Graham deserved this.
Not because being gay was wrong. Quite the opposite. And not because desire was wrong. It made the world go round.
No, because every man there had heard Graham call other people soft. Had heard him build a little throne out of other people’s shame and climb onto it in polished shoes.
‘I liked him,’ Graham said again, because now there was nothing else available.
Sebastian reached into the left pocket of his black jeans. Skintight to his legs, the material put up a fight.

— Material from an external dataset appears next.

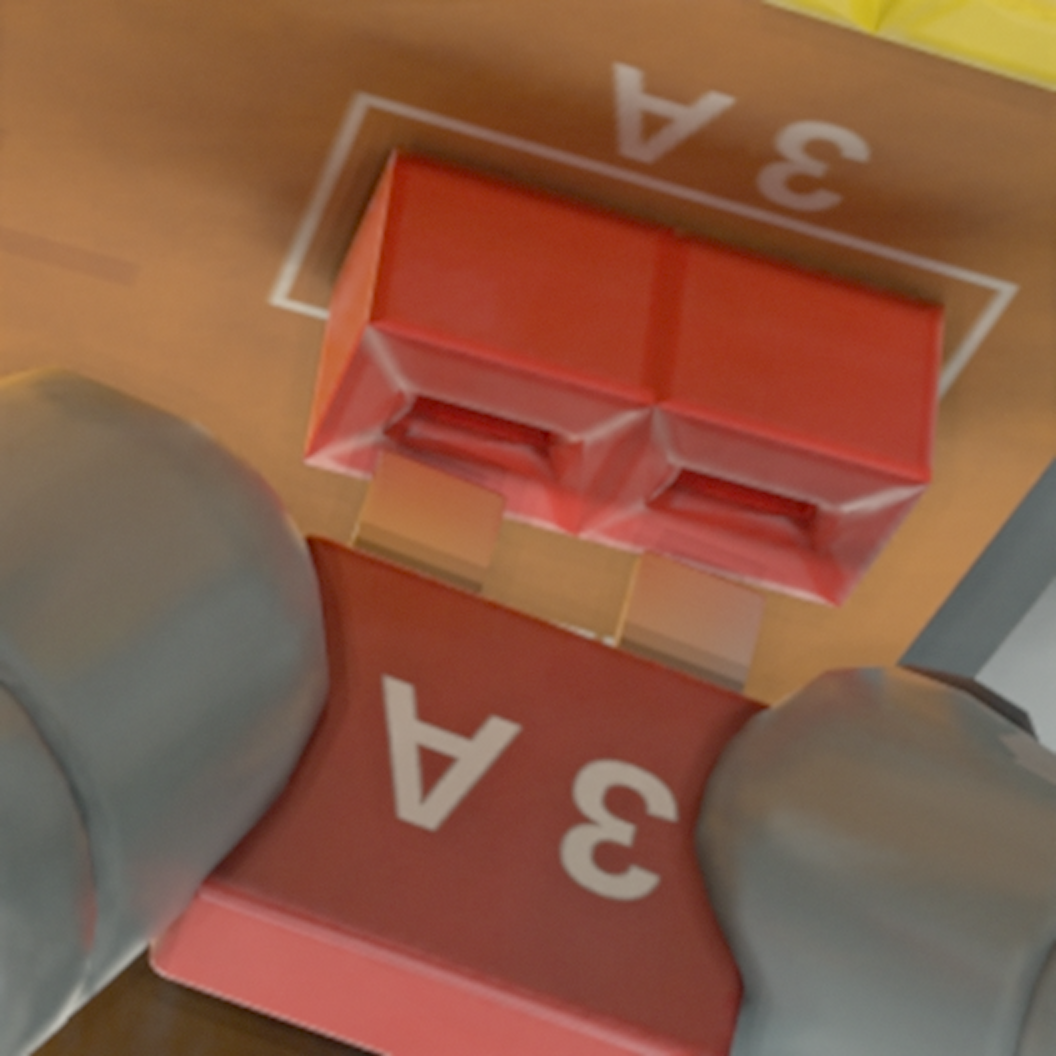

Sebastian slowly retracted his fingers one by one. Clad in yellow rings of potato starch and sunflower oil, he jazzed his fingers at them, wiggled them suggestively, playfully even.
One-by-one he ate them straight from the knuckle, licked the speckles of seasoning right off the skin. He stopped short of sucking his fingers clean, not wanting to come across perverted.
Graham looked at him properly.
‘Who are you?’
‘Sebastian, by the way.’
‘No. What are you?’
Sebastian dabbed at his lips with perforated sincerity.
Sebastian ate bullshit, because he was the Auditor.
And he liked Hula Hoops too, barbecue flavour, of course.
Around them, the room altered by fractions.
A man near the buffet admitted his yacht belonged to his brother-in-law.
Another conceded he had not almost gone professional.
Somebody by the windows confessed that nobody had called him a visionary, not in those words, not even close.
The air improved.
But the world remained full of bullshit.
Business tomorrow looked promising.
Oh, what a shame what happened next.
The Pantheon of Pedantry’s time was coming to an end.
By Louis Urbanowski
A story idea I’ve had for a long time. Every annoyance, irritation and irksome thing about life is because of the Pantheon of Pedantry. The problem is while life without all of this crap sounds pleasant, perhaps we best be careful what we wish for.